Berranzo - 22°
profondo inverno
L'interrogatorio prende una piega
inaspettata fin dal principio. I due superstiti si presentano come Ghiorghios e
Pippyos, gemelli con una discendenza apparentemente infinita, figli di Lauryas,
figlia di Federichias. Un albero genealogico tanto lungo quanto inutile in quel
momento. Il loro leader, Massimo, ormai è un ricordo del passato, steso a terra
con lo sguardo fisso nel vuoto. I due rivelano di essere originari di Gundbarg
e, a giudicare dalla loro espressione, stanno ancora cercando di elaborare il
fatto che tutti i loro compagni siano stati massacrati in pochi minuti.
Nel frattempo, Synthariel è
costretta a lasciare il campo dell'interrogatorio per occuparsi di una
questione ben più pressante: il suo lupo Elyndar, ancora sporco di resti umani
tra i denti, esige attenzioni immediate e lei non ha certo intenzione di
negargliele, così, mentre gli altri discutono il destino dei due prigionieri,
la druida si ritrova a giocare e coccolare la sua belva affettuosa, come se
tutto ciò fosse la cosa più naturale del mondo.
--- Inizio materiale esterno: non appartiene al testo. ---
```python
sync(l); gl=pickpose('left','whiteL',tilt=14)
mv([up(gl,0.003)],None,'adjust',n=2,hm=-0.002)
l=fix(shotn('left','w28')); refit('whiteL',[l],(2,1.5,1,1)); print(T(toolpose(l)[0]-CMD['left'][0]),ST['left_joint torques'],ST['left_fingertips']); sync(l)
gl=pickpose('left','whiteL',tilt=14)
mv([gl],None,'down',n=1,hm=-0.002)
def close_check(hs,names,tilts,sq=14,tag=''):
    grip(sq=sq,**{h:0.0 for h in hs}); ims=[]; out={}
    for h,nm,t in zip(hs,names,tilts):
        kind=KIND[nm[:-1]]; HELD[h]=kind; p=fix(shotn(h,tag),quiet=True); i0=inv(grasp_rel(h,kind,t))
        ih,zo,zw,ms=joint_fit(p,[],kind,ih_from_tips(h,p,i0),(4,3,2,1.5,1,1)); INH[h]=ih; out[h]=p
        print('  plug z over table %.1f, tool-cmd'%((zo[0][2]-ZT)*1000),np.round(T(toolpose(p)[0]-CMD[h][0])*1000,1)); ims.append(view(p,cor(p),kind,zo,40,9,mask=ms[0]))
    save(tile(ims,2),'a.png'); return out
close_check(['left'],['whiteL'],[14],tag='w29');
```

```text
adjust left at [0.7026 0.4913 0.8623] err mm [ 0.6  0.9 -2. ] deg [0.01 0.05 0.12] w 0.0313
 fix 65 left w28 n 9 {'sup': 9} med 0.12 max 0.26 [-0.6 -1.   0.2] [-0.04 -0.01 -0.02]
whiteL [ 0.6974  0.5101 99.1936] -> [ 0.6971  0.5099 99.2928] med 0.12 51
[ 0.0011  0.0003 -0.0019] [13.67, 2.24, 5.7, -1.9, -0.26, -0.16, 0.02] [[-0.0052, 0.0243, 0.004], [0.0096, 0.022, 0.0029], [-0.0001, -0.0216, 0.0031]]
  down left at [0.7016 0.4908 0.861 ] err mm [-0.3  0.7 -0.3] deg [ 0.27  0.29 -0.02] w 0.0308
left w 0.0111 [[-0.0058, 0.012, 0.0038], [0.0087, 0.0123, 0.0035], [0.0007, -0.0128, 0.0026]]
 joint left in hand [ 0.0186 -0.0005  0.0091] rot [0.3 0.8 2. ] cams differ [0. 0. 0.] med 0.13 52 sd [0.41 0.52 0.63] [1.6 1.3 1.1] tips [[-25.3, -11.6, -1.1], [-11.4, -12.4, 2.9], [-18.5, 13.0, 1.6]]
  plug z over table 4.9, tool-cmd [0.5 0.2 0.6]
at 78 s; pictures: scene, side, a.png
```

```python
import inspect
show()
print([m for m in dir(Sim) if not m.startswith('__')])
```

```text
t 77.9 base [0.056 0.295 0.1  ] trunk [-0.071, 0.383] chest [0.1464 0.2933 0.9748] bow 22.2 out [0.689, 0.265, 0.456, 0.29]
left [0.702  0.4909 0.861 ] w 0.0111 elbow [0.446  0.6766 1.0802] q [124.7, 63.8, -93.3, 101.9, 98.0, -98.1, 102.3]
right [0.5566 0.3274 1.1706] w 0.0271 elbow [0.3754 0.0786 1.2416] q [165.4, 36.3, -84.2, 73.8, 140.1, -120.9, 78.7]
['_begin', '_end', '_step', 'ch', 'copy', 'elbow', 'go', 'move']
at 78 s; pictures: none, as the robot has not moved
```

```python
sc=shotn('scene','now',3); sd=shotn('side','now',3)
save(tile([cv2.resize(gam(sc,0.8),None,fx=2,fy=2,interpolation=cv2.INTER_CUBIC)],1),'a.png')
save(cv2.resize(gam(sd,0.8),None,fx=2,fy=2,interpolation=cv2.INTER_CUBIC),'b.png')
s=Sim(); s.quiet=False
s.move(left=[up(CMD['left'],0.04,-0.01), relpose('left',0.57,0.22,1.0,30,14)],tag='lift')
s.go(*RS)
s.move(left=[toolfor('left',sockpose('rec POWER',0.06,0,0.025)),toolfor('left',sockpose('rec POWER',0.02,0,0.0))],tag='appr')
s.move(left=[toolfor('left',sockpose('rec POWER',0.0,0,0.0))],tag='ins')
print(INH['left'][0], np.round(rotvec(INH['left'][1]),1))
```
Ghiorghios e Pippyos, leggermente
fuori dal giro dei pettegolezzi di Gundbarg a causa delle loro scorribande,
raccontano di essere in giro da un paio di settimane e di non sapere nulla di
ciò che è accaduto in città negli ultimi giorni.
Per fortuna.
Quando viene proposta loro una via
di fuga, cioè di rimanere a liberare l'ingresso della miniera in cambio di una
paga adeguata, sembrano interessati, ma c'è un problema: devono consegnare
tutte le armi. Armi che Britz ha già iniziato a sistemare nel suo capiente
zaino.
Ed è qui che la situazione
precipita. I due banditi si rifiutano categoricamente di cedere le balestre,
nonostante il fatto che siano in evidente inferiorità numerica e senza
possibilità di fuga. Vryssal, già poco incline alla pazienza, decide che il
tempo delle trattative è finito. Senza preavviso, con un movimento fulmineo, li
fa fuori entrambi sotto gli sguardi esterrefatti di Britz e Myra. Poi, con la
stessa naturalezza con cui si toglie un granello di polvere, pulisce l’elsa dei
suoi pugnali psionici sulle vesti ormai inutilizzate di Ghiorghios.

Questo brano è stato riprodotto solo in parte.